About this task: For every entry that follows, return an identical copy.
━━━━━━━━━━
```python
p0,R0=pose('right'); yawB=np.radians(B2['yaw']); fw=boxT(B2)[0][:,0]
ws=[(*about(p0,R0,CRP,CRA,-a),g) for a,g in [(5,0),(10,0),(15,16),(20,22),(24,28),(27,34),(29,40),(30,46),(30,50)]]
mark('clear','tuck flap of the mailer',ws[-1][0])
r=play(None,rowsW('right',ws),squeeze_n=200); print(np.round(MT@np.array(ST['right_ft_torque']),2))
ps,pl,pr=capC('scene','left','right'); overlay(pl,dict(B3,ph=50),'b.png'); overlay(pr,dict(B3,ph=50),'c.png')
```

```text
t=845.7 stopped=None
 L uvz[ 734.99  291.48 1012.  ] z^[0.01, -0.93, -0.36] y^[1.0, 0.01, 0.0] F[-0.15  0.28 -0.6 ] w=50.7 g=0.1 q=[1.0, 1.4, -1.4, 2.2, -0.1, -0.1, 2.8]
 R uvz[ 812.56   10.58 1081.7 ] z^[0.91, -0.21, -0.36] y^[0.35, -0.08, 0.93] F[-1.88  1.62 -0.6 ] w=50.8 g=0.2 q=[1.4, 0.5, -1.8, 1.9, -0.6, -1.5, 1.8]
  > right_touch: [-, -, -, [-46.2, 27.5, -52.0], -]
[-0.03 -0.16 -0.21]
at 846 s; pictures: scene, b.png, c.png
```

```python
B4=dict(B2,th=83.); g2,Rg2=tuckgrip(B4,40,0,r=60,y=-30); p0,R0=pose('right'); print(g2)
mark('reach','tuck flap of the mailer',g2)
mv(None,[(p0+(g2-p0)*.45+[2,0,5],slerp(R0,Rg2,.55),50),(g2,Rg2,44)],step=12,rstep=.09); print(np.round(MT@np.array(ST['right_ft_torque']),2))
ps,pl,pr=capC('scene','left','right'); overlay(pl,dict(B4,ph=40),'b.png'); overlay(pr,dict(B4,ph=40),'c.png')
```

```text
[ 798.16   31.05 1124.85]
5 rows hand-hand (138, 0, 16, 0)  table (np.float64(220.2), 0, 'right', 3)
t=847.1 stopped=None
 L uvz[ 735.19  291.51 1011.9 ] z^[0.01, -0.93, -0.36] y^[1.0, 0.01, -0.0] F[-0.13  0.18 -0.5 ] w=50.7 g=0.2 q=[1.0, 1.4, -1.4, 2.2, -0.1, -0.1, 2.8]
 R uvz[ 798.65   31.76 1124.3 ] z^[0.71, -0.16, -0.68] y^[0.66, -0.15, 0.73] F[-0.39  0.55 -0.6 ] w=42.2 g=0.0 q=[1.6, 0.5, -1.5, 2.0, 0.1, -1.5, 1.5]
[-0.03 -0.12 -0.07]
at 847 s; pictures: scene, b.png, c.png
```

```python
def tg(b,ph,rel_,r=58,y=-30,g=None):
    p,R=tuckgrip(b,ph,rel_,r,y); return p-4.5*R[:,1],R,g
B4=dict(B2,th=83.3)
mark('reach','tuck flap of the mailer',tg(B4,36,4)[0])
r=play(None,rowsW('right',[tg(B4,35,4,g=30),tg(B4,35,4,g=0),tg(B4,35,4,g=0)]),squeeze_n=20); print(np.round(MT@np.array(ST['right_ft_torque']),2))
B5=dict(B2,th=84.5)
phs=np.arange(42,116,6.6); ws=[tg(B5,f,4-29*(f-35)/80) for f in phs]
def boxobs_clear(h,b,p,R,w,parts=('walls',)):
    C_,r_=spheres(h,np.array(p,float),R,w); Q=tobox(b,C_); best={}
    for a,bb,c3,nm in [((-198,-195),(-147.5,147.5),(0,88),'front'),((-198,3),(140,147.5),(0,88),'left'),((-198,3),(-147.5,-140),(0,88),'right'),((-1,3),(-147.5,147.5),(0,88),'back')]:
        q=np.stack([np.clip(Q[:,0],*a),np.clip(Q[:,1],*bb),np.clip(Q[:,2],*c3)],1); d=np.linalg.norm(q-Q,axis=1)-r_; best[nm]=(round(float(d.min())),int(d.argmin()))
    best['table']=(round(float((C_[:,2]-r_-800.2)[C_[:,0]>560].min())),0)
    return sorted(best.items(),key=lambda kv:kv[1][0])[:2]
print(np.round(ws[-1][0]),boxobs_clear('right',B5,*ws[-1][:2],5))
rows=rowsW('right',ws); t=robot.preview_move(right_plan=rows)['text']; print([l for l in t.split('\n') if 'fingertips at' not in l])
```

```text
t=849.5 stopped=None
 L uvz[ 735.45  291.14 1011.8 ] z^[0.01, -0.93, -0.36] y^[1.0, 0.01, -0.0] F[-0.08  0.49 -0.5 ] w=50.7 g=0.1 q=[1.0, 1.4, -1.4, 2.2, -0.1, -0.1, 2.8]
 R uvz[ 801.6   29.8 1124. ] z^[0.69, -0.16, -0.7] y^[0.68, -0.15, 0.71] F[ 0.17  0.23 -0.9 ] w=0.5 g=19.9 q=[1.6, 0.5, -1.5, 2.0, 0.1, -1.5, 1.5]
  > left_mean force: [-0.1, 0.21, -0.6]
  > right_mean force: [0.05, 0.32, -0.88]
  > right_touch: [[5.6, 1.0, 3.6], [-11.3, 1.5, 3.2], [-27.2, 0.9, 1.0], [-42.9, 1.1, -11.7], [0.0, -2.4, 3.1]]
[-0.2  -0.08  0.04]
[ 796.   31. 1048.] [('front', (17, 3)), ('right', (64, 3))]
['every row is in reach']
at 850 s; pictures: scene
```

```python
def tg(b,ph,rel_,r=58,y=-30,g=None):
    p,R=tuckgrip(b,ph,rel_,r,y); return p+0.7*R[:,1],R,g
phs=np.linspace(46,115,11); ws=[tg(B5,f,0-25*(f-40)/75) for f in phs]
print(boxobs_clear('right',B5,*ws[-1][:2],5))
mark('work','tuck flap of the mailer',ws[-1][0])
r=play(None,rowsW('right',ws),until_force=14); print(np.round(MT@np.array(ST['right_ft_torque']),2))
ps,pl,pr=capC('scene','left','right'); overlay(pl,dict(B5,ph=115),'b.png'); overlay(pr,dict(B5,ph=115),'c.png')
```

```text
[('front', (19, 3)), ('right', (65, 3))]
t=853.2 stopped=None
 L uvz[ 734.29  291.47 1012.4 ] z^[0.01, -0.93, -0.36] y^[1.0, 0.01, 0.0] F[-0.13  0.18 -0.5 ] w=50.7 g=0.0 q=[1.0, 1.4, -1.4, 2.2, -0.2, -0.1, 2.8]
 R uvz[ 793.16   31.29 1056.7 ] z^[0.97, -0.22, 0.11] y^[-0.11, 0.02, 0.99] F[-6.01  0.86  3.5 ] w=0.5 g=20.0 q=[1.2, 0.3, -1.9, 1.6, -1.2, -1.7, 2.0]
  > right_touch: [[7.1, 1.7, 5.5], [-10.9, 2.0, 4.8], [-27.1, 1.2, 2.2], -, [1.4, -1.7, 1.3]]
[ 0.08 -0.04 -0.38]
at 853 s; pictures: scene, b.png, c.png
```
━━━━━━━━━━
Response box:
```python
p0,R0=pose('right'); yawB=np.radians(B2['yaw']); fw=boxT(B2)[0][:,0]
ws=[(*about(p0,R0,CRP,CRA,-a),g) for a,g in [(5,0),(10,0),(15,16),(20,22),(24,28),(27,34),(29,40),(30,46),(30,50)]]
mark('clear','tuck flap of the mailer',ws[-1][0])
r=play(None,rowsW('right',ws),squeeze_n=200); print(np.round(MT@np.array(ST['right_ft_torque']),2))
ps,pl,pr=capC('scene','left','right'); overlay(pl,dict(B3,ph=50),'b.png'); overlay(pr,dict(B3,ph=50),'c.png')
```

```text
t=845.7 stopped=None
 L uvz[ 734.99  291.48 1012.  ] z^[0.01, -0.93, -0.36] y^[1.0, 0.01, 0.0] F[-0.15  0.28 -0.6 ] w=50.7 g=0.1 q=[1.0, 1.4, -1.4, 2.2, -0.1, -0.1, 2.8]
 R uvz[ 812.56   10.58 1081.7 ] z^[0.91, -0.21, -0.36] y^[0.35, -0.08, 0.93] F[-1.88  1.62 -0.6 ] w=50.8 g=0.2 q=[1.4, 0.5, -1.8, 1.9, -0.6, -1.5, 1.8]
  > right_touch: [-, -, -, [-46.2, 27.5, -52.0], -]
[-0.03 -0.16 -0.21]
at 846 s; pictures: scene, b.png, c.png
```

```python
B4=dict(B2,th=83.); g2,Rg2=tuckgrip(B4,40,0,r=60,y=-30); p0,R0=pose('right'); print(g2)
mark('reach','tuck flap of the mailer',g2)
mv(None,[(p0+(g2-p0)*.45+[2,0,5],slerp(R0,Rg2,.55),50),(g2,Rg2,44)],step=12,rstep=.09); print(np.round(MT@np.array(ST['right_ft_torque']),2))
ps,pl,pr=capC('scene','left','right'); overlay(pl,dict(B4,ph=40),'b.png'); overlay(pr,dict(B4,ph=40),'c.png')
```

```text
[ 798.16   31.05 1124.85]
5 rows hand-hand (138, 0, 16, 0)  table (np.float64(220.2), 0, 'right', 3)
t=847.1 stopped=None
 L uvz[ 735.19  291.51 1011.9 ] z^[0.01, -0.93, -0.36] y^[1.0, 0.01, -0.0] F[-0.13  0.18 -0.5 ] w=50.7 g=0.2 q=[1.0, 1.4, -1.4, 2.2, -0.1, -0.1, 2.8]
 R uvz[ 798.65   31.76 1124.3 ] z^[0.71, -0.16, -0.68] y^[0.66, -0.15, 0.73] F[-0.39  0.55 -0.6 ] w=42.2 g=0.0 q=[1.6, 0.5, -1.5, 2.0, 0.1, -1.5, 1.5]
[-0.03 -0.12 -0.07]
at 847 s; pictures: scene, b.png, c.png
```

```python
def tg(b,ph,rel_,r=58,y=-30,g=None):
    p,R=tuckgrip(b,ph,rel_,r,y); return p-4.5*R[:,1],R,g
B4=dict(B2,th=83.3)
mark('reach','tuck flap of the mailer',tg(B4,36,4)[0])
r=play(None,rowsW('right',[tg(B4,35,4,g=30),tg(B4,35,4,g=0),tg(B4,35,4,g=0)]),squeeze_n=20); print(np.round(MT@np.array(ST['right_ft_torque']),2))
B5=dict(B2,th=84.5)
phs=np.arange(42,116,6.6); ws=[tg(B5,f,4-29*(f-35)/80) for f in phs]
def boxobs_clear(h,b,p,R,w,parts=('walls',)):
    C_,r_=spheres(h,np.array(p,float),R,w); Q=tobox(b,C_); best={}
    for a,bb,c3,nm in [((-198,-195),(-147.5,147.5),(0,88),'front'),((-198,3),(140,147.5),(0,88),'left'),((-198,3),(-147.5,-140),(0,88),'right'),((-1,3),(-147.5,147.5),(0,88),'back')]:
        q=np.stack([np.clip(Q[:,0],*a),np.clip(Q[:,1],*bb),np.clip(Q[:,2],*c3)],1); d=np.linalg.norm(q-Q,axis=1)-r_; best[nm]=(round(float(d.min())),int(d.argmin()))
    best['table']=(round(float((C_[:,2]-r_-800.2)[C_[:,0]>560].min())),0)
    return sorted(best.items(),key=lambda kv:kv[1][0])[:2]
print(np.round(ws[-1][0]),boxobs_clear('right',B5,*ws[-1][:2],5))
rows=rowsW('right',ws); t=robot.preview_move(right_plan=rows)['text']; print([l for l in t.split('\n') if 'fingertips at' not in l])
```

```text
t=849.5 stopped=None
 L uvz[ 735.45  291.14 1011.8 ] z^[0.01, -0.93, -0.36] y^[1.0, 0.01, -0.0] F[-0.08  0.49 -0.5 ] w=50.7 g=0.1 q=[1.0, 1.4, -1.4, 2.2, -0.1, -0.1, 2.8]
 R uvz[ 801.6   29.8 1124. ] z^[0.69, -0.16, -0.7] y^[0.68, -0.15, 0.71] F[ 0.17  0.23 -0.9 ] w=0.5 g=19.9 q=[1.6, 0.5, -1.5, 2.0, 0.1, -1.5, 1.5]
  > left_mean force: [-0.1, 0.21, -0.6]
  > right_mean force: [0.05, 0.32, -0.88]
  > right_touch: [[5.6, 1.0, 3.6], [-11.3, 1.5, 3.2], [-27.2, 0.9, 1.0], [-42.9, 1.1, -11.7], [0.0, -2.4, 3.1]]
[-0.2  -0.08  0.04]
[ 796.   31. 1048.] [('front', (17, 3)), ('right', (64, 3))]
['every row is in reach']
at 850 s; pictures: scene
```

```python
def tg(b,ph,rel_,r=58,y=-30,g=None):
    p,R=tuckgrip(b,ph,rel_,r,y); return p+0.7*R[:,1],R,g
phs=np.linspace(46,115,11); ws=[tg(B5,f,0-25*(f-40)/75) for f in phs]
print(boxobs_clear('right',B5,*ws[-1][:2],5))
mark('work','tuck flap of the mailer',ws[-1][0])
r=play(None,rowsW('right',ws),until_force=14); print(np.round(MT@np.array(ST['right_ft_torque']),2))
ps,pl,pr=capC('scene','left','right'); overlay(pl,dict(B5,ph=115),'b.png'); overlay(pr,dict(B5,ph=115),'c.png')
```

```text
[('front', (19, 3)), ('right', (65, 3))]
t=853.2 stopped=None
 L uvz[ 734.29  291.47 1012.4 ] z^[0.01, -0.93, -0.36] y^[1.0, 0.01, 0.0] F[-0.13  0.18 -0.5 ] w=50.7 g=0.0 q=[1.0, 1.4, -1.4, 2.2, -0.2, -0.1, 2.8]
 R uvz[ 793.16   31.29 1056.7 ] z^[0.97, -0.22, 0.11] y^[-0.11, 0.02, 0.99] F[-6.01  0.86  3.5 ] w=0.5 g=20.0 q=[1.2, 0.3, -1.9, 1.6, -1.2, -1.7, 2.0]
  > right_touch: [[7.1, 1.7, 5.5], [-10.9, 2.0, 4.8], [-27.1, 1.2, 2.2], -, [1.4, -1.7, 1.3]]
[ 0.08 -0.04 -0.38]
at 853 s; pictures: scene, b.png, c.png
```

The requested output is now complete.